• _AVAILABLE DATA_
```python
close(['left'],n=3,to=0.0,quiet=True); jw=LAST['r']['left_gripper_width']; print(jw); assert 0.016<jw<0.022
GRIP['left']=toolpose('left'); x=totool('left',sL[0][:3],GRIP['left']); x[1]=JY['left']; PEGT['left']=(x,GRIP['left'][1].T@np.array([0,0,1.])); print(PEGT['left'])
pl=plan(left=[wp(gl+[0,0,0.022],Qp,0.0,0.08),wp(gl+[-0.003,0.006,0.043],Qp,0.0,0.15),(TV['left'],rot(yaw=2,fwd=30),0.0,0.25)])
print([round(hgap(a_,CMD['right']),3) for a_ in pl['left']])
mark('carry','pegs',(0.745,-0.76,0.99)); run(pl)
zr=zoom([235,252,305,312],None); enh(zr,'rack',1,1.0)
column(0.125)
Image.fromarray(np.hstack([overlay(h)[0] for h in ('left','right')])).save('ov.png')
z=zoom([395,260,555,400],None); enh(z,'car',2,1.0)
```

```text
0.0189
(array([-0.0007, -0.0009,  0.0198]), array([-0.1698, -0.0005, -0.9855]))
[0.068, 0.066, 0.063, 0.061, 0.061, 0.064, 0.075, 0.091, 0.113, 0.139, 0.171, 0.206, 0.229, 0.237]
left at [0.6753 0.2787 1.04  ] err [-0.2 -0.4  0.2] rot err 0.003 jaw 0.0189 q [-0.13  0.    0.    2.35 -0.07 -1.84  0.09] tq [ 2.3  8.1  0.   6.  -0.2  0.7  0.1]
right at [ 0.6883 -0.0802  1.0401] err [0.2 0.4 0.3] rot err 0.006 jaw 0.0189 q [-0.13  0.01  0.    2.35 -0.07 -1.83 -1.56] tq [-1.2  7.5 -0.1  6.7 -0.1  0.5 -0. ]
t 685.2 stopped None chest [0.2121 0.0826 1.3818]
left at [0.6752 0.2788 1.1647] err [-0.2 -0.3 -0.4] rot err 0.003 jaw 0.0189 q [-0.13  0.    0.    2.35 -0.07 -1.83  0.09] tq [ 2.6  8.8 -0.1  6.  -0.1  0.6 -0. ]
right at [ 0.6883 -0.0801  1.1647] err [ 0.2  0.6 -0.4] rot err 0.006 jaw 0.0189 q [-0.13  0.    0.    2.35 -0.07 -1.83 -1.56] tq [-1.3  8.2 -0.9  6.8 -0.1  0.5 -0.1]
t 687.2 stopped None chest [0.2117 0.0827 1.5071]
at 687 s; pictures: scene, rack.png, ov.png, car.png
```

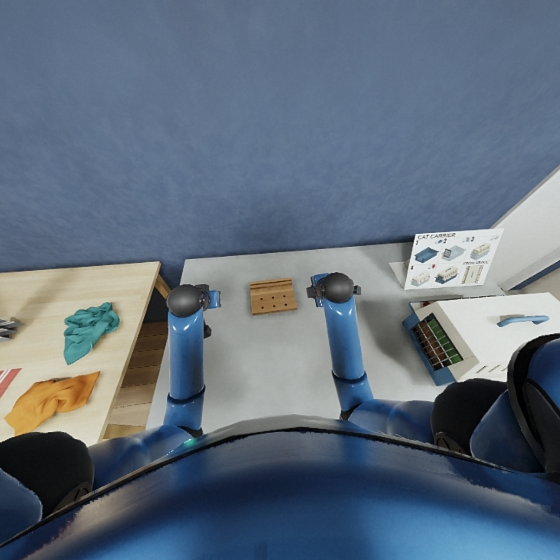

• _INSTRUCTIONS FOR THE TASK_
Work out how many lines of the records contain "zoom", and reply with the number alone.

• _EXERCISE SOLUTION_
2